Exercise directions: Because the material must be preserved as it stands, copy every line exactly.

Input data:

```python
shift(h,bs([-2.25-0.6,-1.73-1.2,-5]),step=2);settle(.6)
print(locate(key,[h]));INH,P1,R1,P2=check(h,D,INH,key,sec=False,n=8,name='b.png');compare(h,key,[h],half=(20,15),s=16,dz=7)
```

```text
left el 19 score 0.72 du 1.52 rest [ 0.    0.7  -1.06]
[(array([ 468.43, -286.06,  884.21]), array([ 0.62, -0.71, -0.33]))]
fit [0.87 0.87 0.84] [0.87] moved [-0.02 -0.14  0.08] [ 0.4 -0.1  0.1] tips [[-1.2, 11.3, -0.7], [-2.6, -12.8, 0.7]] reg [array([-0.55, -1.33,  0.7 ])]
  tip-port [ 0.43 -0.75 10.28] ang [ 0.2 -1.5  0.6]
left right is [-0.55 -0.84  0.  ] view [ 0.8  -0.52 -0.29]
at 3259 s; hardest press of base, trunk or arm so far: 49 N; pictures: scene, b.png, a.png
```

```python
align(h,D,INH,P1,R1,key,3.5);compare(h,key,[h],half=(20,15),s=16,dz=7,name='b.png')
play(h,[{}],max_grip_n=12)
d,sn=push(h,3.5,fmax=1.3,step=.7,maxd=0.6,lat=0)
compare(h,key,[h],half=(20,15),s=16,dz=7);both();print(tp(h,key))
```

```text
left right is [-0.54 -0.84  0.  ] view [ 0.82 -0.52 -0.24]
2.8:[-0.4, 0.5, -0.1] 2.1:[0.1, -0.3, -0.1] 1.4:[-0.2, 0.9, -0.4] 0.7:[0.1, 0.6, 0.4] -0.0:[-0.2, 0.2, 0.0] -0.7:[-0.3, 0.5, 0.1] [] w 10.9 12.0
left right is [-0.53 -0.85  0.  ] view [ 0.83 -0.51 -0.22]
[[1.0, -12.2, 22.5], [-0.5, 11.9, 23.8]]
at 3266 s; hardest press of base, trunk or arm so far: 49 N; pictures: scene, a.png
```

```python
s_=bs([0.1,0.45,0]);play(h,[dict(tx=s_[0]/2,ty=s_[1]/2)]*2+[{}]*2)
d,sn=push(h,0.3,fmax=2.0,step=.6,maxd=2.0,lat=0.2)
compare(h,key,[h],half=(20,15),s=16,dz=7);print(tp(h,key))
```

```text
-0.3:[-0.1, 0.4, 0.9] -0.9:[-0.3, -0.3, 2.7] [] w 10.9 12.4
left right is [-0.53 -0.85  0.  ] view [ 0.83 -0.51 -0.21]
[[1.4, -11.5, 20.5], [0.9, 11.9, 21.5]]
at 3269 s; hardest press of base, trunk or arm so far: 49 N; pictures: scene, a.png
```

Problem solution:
```python
shift(h,bs([-2.25-0.6,-1.73-1.2,-5]),step=2);settle(.6)
print(locate(key,[h]));INH,P1,R1,P2=check(h,D,INH,key,sec=False,n=8,name='b.png');compare(h,key,[h],half=(20,15),s=16,dz=7)
```

```text
left el 19 score 0.72 du 1.52 rest [ 0.    0.7  -1.06]
[(array([ 468.43, -286.06,  884.21]), array([ 0.62, -0.71, -0.33]))]
fit [0.87 0.87 0.84] [0.87] moved [-0.02 -0.14  0.08] [ 0.4 -0.1  0.1] tips [[-1.2, 11.3, -0.7], [-2.6, -12.8, 0.7]] reg [array([-0.55, -1.33,  0.7 ])]
  tip-port [ 0.43 -0.75 10.28] ang [ 0.2 -1.5  0.6]
left right is [-0.55 -0.84  0.  ] view [ 0.8  -0.52 -0.29]
at 3259 s; hardest press of base, trunk or arm so far: 49 N; pictures: scene, b.png, a.png
```

```python
align(h,D,INH,P1,R1,key,3.5);compare(h,key,[h],half=(20,15),s=16,dz=7,name='b.png')
play(h,[{}],max_grip_n=12)
d,sn=push(h,3.5,fmax=1.3,step=.7,maxd=0.6,lat=0)
compare(h,key,[h],half=(20,15),s=16,dz=7);both();print(tp(h,key))
```

```text
left right is [-0.54 -0.84  0.  ] view [ 0.82 -0.52 -0.24]
2.8:[-0.4, 0.5, -0.1] 2.1:[0.1, -0.3, -0.1] 1.4:[-0.2, 0.9, -0.4] 0.7:[0.1, 0.6, 0.4] -0.0:[-0.2, 0.2, 0.0] -0.7:[-0.3, 0.5, 0.1] [] w 10.9 12.0
left right is [-0.53 -0.85  0.  ] view [ 0.83 -0.51 -0.22]
[[1.0, -12.2, 22.5], [-0.5, 11.9, 23.8]]
at 3266 s; hardest press of base, trunk or arm so far: 49 N; pictures: scene, a.png
```

```python
s_=bs([0.1,0.45,0]);play(h,[dict(tx=s_[0]/2,ty=s_[1]/2)]*2+[{}]*2)
d,sn=push(h,0.3,fmax=2.0,step=.6,maxd=2.0,lat=0.2)
compare(h,key,[h],half=(20,15),s=16,dz=7);print(tp(h,key))
```

```text
-0.3:[-0.1, 0.4, 0.9] -0.9:[-0.3, -0.3, 2.7] [] w 10.9 12.4
left right is [-0.53 -0.85  0.  ] view [ 0.83 -0.51 -0.21]
[[1.4, -11.5, 20.5], [0.9, 11.9, 21.5]]
at 3269 s; hardest press of base, trunk or arm so far: 49 N; pictures: scene, a.png
```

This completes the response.